Os detentores de criptomoedas agora têm um caminho mais acessível para entrar no ETF de Bitcoin da BlackRock sem precisar vender seus ativos no mercado aberto. O valor mínimo para a troca direta de moedas por cotas do fundo caiu drasticamente de US$ 25 milhões para US$ 1 milhão.
A mudança foi anunciada por Robbie Mitchnick, chefe de ativos digitais da gestora, durante o programa ETF IQ da Bloomberg em 10 de agosto. Segundo o executivo, o objetivo é diminuir ainda mais esse limite no futuro.
Essa operação acontece por meio de participantes autorizados, que são grandes empresas de negociação responsáveis por criar e resgatar cotas do ETF de Bitcoin da BlackRock (conhecido pelo ticker IBIT). Nesse modelo, o investidor entrega as criptomoedas e recebe as ações do fundo em troca, sem que ocorra uma venda real. O caminho inverso também é permitido.
Vantagem fiscal no ETF de Bitcoin da BlackRock
O analista de ETFs da Bloomberg, Eric Balchunas, destacou que, até então, essa opção era exclusiva para os maiores detentores institucionais. A Comissão de Valores Mobiliários dos EUA (SEC) autorizou as trocas em espécie para fundos de criptomoedas apenas em julho de 2025.
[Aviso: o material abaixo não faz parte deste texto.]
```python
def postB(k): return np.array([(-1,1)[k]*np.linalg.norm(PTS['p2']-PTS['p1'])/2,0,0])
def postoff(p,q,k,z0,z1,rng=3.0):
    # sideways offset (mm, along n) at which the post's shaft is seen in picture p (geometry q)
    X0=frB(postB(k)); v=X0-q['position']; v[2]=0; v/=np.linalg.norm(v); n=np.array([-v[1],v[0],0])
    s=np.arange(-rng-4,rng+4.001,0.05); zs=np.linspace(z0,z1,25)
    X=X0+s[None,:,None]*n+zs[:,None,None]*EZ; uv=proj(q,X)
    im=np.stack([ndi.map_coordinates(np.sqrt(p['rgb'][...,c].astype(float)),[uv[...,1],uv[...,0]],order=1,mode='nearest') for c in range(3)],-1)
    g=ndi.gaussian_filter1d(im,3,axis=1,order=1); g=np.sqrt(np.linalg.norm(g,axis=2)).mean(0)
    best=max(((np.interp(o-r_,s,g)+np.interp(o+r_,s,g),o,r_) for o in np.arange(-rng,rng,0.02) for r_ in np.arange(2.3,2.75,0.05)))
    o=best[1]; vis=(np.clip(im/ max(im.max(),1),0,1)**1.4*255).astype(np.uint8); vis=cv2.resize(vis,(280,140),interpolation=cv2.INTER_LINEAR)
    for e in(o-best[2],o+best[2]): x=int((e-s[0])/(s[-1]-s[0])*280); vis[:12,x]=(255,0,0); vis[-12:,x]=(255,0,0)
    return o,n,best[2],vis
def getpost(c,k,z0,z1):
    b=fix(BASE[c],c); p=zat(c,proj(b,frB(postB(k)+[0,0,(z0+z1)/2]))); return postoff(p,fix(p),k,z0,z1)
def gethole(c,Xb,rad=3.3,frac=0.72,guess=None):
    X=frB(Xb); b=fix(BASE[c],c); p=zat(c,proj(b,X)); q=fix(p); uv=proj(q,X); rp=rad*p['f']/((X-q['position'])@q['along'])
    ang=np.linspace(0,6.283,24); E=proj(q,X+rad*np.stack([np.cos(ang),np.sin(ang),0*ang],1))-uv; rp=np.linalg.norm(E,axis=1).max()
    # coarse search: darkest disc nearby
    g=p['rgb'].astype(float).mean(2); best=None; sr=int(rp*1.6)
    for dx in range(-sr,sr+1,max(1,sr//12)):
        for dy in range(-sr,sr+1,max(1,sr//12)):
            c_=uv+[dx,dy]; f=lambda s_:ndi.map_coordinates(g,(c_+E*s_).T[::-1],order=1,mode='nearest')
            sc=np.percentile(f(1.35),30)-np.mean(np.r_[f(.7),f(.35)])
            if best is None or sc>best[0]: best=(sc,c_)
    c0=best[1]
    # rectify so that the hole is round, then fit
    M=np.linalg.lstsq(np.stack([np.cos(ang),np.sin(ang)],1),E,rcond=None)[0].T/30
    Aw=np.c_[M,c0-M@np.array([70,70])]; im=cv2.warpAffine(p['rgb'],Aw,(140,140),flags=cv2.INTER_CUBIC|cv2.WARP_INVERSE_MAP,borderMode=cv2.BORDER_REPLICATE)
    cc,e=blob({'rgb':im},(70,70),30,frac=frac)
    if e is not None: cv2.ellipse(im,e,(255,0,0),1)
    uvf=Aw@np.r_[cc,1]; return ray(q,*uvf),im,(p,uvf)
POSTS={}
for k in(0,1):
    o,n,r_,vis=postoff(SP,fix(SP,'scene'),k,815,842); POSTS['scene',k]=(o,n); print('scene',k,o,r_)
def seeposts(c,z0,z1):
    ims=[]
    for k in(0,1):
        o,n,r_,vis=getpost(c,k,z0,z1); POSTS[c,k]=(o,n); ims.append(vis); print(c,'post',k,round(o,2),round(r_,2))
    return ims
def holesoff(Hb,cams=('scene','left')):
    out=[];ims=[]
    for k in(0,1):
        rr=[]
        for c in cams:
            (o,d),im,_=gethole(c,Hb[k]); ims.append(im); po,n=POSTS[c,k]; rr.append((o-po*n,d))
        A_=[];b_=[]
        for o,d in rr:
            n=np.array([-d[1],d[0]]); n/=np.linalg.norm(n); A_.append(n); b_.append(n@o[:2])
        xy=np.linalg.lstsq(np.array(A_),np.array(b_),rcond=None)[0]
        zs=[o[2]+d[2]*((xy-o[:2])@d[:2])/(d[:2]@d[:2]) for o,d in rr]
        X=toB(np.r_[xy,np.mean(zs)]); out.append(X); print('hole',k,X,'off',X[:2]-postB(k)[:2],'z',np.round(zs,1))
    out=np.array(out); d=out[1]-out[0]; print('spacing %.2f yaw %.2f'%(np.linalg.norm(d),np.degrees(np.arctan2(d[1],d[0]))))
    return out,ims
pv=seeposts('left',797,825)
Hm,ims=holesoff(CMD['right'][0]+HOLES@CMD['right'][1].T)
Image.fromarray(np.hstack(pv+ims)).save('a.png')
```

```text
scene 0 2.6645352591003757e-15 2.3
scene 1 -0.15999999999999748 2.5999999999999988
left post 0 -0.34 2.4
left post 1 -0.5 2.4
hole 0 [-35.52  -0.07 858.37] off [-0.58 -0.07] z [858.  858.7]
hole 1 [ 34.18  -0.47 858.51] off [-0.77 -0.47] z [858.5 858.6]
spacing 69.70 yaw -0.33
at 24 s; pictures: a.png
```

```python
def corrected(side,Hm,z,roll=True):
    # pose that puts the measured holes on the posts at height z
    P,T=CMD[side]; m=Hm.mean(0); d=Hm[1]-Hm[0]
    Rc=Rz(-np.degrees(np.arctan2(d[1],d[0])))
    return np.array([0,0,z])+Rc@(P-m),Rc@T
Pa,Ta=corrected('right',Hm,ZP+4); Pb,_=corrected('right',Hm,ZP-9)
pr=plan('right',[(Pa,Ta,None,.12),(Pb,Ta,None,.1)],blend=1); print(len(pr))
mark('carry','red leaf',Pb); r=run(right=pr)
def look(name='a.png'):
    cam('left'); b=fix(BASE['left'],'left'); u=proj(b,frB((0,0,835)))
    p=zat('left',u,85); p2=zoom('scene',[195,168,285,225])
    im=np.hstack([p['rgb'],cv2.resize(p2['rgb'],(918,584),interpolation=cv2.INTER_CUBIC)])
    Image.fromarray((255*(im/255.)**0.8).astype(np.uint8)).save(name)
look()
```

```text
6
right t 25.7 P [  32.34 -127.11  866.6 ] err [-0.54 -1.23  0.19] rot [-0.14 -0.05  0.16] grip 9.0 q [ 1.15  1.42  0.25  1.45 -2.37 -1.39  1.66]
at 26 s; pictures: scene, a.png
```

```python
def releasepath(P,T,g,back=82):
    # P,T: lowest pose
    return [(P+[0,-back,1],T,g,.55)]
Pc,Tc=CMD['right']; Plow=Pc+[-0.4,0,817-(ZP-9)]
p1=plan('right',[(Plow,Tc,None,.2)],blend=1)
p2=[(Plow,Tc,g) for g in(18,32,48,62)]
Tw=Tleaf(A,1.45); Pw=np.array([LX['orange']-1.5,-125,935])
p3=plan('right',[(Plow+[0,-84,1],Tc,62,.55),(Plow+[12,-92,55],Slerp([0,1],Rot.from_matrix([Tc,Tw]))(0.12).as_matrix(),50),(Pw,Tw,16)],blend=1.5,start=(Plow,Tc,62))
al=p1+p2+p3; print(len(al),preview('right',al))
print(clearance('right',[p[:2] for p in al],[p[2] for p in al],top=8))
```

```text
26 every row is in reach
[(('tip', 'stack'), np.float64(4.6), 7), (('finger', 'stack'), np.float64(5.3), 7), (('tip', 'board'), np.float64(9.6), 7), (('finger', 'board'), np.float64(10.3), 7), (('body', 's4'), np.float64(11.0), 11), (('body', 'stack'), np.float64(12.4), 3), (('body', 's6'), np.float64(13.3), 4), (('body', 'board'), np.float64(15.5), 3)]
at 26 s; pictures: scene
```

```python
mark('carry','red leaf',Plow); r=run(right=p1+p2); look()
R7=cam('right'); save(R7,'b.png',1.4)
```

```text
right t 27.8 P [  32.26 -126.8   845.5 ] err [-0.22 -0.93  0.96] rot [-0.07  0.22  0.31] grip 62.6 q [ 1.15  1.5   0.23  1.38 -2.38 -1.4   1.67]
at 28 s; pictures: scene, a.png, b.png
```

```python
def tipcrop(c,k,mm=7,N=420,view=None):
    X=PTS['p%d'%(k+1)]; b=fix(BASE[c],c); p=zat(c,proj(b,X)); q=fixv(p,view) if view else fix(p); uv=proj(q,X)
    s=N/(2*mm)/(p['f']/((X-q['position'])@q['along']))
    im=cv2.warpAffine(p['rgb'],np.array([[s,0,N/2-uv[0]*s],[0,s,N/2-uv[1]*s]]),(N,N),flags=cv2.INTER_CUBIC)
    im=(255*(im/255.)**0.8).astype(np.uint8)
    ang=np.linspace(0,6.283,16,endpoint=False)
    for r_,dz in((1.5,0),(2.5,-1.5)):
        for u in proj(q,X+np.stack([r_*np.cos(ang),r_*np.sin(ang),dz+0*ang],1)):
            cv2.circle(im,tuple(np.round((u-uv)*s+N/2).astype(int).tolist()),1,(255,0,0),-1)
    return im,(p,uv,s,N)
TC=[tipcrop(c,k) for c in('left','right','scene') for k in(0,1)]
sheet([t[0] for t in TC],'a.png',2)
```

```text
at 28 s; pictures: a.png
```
A redução ocorre em um momento de forte movimentação financeira. Os fundos à vista nos EUA atraíram mais de US$ 850 milhões na semana passada, o melhor resultado desde abril, segundo dados da SoSoValue. No total, esses produtos administram cerca de US$ 78 bilhões.
Parte dessa demanda institucional recente é impulsionada por questões de segurança. Uma análise da TRM Labs apontou que hackers roubaram aproximadamente US$ 116 milhões em criptomoedas de mais de 5.200 carteiras físicas da marca Coldcard. O episódio gerou incertezas sobre a autocustódia. Apesar de os fundos terem registrado saídas de US$ 145 milhões no dia 10 de agosto, o apetite geral dos clientes continua alto.
O principal benefício dessa troca direta está na tributação. O IBIT funciona estruturalmente como um truste concedente (grantor trust). Na prática, o fisco dos Estados Unidos entende que os acionistas continuam sendo os proprietários das moedas dentro do fundo. Fundos tradicionais de ações e títulos não conseguem replicar isso, pois operam sob outro modelo.
Vender a criptomoeda por dinheiro tradicional gera cobrança de imposto sobre ganhos de capital. No entanto, a conversão em espécie para o ETF de Bitcoin da BlackRock não exige o pagamento imediato.
Clinton Donnelly, especialista em tributação de criptomoedas, explicou em uma publicação que a contribuição em espécie para o IBIT é considerada não tributável atualmente, mantendo a base de custo original do investidor.
Balchunas concordou com a interpretação, reforçando que a conta do imposto é apenas adiada, e não apagada. A ressalva é que o órgão fiscal americano (IRS) ainda não emitiu uma regra formal e definitiva sobre o tema.
O ativo era negociado perto de US$ 63.602 nesta terça-feira, registrando uma queda diária de 1,2%. O mercado agora observa se essa queda nas barreiras de entrada levará mais investidores a transferirem seus fundos de armazenamento a frio para dentro da gestora.